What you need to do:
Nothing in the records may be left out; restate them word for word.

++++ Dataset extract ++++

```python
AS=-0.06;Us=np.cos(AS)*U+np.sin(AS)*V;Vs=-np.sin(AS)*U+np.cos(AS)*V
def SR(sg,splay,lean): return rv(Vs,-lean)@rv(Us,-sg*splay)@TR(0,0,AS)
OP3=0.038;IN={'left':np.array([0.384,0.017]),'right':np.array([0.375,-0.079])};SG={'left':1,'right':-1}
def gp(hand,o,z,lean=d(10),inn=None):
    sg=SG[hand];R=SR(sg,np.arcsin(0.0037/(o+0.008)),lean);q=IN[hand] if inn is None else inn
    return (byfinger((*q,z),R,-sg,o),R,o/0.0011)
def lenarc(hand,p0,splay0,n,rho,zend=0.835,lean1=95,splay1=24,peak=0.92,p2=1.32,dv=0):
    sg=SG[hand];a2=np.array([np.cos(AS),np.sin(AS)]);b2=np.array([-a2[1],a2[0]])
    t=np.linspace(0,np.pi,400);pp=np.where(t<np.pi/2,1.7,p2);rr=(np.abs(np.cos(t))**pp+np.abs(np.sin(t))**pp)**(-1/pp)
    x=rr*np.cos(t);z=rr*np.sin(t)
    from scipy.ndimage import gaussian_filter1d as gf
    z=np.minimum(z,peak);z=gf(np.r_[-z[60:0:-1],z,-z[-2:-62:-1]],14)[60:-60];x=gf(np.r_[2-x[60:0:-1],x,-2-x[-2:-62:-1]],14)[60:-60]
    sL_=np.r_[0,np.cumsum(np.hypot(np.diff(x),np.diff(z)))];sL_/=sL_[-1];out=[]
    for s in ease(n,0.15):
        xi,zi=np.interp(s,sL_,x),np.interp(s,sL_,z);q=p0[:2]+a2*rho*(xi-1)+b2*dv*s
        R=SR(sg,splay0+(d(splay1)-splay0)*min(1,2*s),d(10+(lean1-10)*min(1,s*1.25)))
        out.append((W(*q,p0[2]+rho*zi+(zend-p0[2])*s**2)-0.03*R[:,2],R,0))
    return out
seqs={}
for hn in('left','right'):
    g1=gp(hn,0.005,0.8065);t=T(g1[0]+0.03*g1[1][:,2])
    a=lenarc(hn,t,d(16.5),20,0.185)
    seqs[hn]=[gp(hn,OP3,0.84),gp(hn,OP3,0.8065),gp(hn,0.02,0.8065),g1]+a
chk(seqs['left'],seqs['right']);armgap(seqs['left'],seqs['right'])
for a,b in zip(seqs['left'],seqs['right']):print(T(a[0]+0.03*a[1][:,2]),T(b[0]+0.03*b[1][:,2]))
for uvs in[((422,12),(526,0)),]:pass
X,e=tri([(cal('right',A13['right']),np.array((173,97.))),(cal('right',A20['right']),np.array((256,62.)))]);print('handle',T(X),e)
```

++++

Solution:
```python
AS=-0.06;Us=np.cos(AS)*U+np.sin(AS)*V;Vs=-np.sin(AS)*U+np.cos(AS)*V
def SR(sg,splay,lean): return rv(Vs,-lean)@rv(Us,-sg*splay)@TR(0,0,AS)
OP3=0.038;IN={'left':np.array([0.384,0.017]),'right':np.array([0.375,-0.079])};SG={'left':1,'right':-1}
def gp(hand,o,z,lean=d(10),inn=None):
    sg=SG[hand];R=SR(sg,np.arcsin(0.0037/(o+0.008)),lean);q=IN[hand] if inn is None else inn
    return (byfinger((*q,z),R,-sg,o),R,o/0.0011)
def lenarc(hand,p0,splay0,n,rho,zend=0.835,lean1=95,splay1=24,peak=0.92,p2=1.32,dv=0):
    sg=SG[hand];a2=np.array([np.cos(AS),np.sin(AS)]);b2=np.array([-a2[1],a2[0]])
    t=np.linspace(0,np.pi,400);pp=np.where(t<np.pi/2,1.7,p2);rr=(np.abs(np.cos(t))**pp+np.abs(np.sin(t))**pp)**(-1/pp)
    x=rr*np.cos(t);z=rr*np.sin(t)
    from scipy.ndimage import gaussian_filter1d as gf
    z=np.minimum(z,peak);z=gf(np.r_[-z[60:0:-1],z,-z[-2:-62:-1]],14)[60:-60];x=gf(np.r_[2-x[60:0:-1],x,-2-x[-2:-62:-1]],14)[60:-60]
    sL_=np.r_[0,np.cumsum(np.hypot(np.diff(x),np.diff(z)))];sL_/=sL_[-1];out=[]
    for s in ease(n,0.15):
        xi,zi=np.interp(s,sL_,x),np.interp(s,sL_,z);q=p0[:2]+a2*rho*(xi-1)+b2*dv*s
        R=SR(sg,splay0+(d(splay1)-splay0)*min(1,2*s),d(10+(lean1-10)*min(1,s*1.25)))
        out.append((W(*q,p0[2]+rho*zi+(zend-p0[2])*s**2)-0.03*R[:,2],R,0))
    return out
seqs={}
for hn in('left','right'):
    g1=gp(hn,0.005,0.8065);t=T(g1[0]+0.03*g1[1][:,2])
    a=lenarc(hn,t,d(16.5),20,0.185)
    seqs[hn]=[gp(hn,OP3,0.84),gp(hn,OP3,0.8065),gp(hn,0.02,0.8065),g1]+a
chk(seqs['left'],seqs['right']);armgap(seqs['left'],seqs['right'])
for a,b in zip(seqs['left'],seqs['right']):print(T(a[0]+0.03*a[1][:,2]),T(b[0]+0.03*b[1][:,2]))
for uvs in[((422,12),(526,0)),]:pass
X,e=tri([(cal('right',A13['right']),np.array((173,97.))),(cal('right',A20['right']),np.array((256,62.)))]);print('handle',T(X),e)
```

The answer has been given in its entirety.